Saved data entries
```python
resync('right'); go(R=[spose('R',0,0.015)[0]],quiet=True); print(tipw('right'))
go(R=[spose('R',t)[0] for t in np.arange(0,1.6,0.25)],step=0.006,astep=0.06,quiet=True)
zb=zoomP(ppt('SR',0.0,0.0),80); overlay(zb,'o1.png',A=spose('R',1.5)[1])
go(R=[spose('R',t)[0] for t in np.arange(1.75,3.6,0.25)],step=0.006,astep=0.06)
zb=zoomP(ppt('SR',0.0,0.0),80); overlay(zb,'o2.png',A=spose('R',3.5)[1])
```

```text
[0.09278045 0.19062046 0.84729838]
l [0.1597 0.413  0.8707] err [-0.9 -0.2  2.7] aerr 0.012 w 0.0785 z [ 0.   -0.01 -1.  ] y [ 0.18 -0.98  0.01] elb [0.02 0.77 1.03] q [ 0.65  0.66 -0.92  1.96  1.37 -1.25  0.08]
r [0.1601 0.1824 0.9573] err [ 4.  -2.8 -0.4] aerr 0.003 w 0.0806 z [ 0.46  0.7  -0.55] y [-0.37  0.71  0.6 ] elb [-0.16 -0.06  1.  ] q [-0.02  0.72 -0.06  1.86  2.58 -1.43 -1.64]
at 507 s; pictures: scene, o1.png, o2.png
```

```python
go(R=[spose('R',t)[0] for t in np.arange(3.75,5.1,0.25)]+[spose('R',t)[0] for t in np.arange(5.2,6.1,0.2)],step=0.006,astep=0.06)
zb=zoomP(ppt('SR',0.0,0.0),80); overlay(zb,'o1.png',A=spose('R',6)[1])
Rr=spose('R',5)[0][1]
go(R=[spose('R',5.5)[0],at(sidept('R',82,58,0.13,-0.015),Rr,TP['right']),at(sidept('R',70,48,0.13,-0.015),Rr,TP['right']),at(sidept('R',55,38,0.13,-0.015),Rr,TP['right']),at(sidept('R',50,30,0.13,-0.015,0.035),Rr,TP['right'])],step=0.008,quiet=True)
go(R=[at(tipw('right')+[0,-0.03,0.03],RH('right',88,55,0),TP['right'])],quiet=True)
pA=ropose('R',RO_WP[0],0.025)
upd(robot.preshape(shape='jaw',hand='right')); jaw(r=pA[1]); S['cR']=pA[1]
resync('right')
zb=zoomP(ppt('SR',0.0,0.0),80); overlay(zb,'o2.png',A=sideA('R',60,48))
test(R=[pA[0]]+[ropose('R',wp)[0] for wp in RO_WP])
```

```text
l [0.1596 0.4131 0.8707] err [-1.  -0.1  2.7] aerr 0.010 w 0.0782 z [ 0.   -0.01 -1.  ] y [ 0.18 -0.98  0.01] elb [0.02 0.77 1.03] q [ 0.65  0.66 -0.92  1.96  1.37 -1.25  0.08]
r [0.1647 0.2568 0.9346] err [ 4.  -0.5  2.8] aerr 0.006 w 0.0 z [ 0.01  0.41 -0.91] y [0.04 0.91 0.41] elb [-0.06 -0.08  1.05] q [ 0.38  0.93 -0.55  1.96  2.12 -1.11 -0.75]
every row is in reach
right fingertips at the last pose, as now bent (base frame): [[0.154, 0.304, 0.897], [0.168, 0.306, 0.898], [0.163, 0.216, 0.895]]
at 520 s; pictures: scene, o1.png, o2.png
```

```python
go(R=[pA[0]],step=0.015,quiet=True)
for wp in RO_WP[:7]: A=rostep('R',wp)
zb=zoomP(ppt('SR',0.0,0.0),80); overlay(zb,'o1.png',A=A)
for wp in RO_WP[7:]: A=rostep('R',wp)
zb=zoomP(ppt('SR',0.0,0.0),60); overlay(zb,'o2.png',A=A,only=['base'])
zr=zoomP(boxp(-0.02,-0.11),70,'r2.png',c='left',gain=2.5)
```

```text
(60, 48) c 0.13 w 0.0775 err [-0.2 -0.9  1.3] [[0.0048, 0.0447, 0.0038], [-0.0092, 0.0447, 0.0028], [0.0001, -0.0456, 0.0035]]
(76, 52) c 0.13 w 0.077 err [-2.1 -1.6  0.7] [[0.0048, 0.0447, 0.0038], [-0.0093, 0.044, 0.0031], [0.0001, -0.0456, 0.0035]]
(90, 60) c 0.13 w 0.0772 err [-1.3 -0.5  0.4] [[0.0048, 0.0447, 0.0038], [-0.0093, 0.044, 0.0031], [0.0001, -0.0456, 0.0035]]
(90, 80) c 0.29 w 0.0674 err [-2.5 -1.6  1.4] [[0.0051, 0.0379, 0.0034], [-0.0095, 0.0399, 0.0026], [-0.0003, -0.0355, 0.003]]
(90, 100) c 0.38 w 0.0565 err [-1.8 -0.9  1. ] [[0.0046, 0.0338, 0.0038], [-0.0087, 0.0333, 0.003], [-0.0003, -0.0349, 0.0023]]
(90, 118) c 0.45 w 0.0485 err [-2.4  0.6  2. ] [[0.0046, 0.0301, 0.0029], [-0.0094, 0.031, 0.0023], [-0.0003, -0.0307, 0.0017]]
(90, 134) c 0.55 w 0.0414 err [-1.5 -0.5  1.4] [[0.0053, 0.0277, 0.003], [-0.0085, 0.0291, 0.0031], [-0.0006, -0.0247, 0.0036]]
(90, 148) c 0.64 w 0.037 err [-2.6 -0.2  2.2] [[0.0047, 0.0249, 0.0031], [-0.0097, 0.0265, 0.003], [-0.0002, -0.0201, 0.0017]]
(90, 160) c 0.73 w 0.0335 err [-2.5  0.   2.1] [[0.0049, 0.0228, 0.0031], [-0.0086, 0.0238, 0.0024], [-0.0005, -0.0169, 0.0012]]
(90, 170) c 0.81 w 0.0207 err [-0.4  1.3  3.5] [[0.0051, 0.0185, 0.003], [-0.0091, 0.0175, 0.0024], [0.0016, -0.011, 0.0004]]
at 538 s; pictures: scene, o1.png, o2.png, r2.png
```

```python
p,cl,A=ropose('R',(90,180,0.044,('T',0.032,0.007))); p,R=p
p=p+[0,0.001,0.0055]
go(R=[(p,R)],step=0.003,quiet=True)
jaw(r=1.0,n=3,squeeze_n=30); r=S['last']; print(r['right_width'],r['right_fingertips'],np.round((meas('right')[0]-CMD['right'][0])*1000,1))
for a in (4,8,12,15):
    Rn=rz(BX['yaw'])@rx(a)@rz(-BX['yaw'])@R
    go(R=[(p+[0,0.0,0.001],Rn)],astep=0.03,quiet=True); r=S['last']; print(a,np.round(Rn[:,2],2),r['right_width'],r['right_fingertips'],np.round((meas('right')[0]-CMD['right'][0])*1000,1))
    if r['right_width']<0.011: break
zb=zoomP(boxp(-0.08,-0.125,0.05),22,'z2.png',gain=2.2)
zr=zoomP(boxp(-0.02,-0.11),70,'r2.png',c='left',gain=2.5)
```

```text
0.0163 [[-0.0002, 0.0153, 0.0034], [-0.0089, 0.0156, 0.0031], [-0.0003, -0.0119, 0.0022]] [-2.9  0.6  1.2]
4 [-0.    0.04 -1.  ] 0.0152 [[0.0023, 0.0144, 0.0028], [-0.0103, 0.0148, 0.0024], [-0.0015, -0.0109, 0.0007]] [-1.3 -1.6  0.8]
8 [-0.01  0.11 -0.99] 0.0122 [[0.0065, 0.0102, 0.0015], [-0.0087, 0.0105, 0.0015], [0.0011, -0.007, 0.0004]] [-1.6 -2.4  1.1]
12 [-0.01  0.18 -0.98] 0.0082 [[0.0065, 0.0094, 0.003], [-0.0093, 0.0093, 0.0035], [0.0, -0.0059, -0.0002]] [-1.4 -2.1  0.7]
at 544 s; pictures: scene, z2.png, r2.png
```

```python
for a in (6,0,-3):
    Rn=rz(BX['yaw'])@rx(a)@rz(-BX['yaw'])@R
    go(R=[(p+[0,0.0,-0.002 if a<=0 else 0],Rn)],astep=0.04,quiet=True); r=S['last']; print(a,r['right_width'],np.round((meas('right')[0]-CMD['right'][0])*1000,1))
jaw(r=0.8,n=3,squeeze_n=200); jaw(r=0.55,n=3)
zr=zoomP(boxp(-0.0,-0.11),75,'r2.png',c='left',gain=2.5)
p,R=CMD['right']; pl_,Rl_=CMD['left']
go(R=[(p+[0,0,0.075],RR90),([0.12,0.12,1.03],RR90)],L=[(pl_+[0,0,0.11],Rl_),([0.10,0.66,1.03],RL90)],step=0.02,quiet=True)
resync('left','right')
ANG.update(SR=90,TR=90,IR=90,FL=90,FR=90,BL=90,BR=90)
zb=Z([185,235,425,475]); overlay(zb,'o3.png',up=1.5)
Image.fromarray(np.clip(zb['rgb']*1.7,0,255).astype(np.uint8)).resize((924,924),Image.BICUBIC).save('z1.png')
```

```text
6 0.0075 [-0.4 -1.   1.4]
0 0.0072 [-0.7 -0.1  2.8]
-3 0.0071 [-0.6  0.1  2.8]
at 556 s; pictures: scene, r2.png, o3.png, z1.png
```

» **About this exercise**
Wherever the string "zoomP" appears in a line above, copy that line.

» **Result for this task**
zb=zoomP(ppt('SR',0.0,0.0),80); overlay(zb,'o1.png',A=spose('R',1.5)[1])
zb=zoomP(ppt('SR',0.0,0.0),80); overlay(zb,'o2.png',A=spose('R',3.5)[1])
zb=zoomP(ppt('SR',0.0,0.0),80); overlay(zb,'o1.png',A=spose('R',6)[1])
zb=zoomP(ppt('SR',0.0,0.0),80); overlay(zb,'o2.png',A=sideA('R',60,48))
zb=zoomP(ppt('SR',0.0,0.0),80); overlay(zb,'o1.png',A=A)
zb=zoomP(ppt('SR',0.0,0.0),60); overlay(zb,'o2.png',A=A,only=['base'])
zr=zoomP(boxp(-0.02,-0.11),70,'r2.png',c='left',gain=2.5)
zb=zoomP(boxp(-0.08,-0.125,0.05),22,'z2.png',gain=2.2)
zr=zoomP(boxp(-0.02,-0.11),70,'r2.png',c='left',gain=2.5)
zr=zoomP(boxp(-0.0,-0.11),75,'r2.png',c='left',gain=2.5)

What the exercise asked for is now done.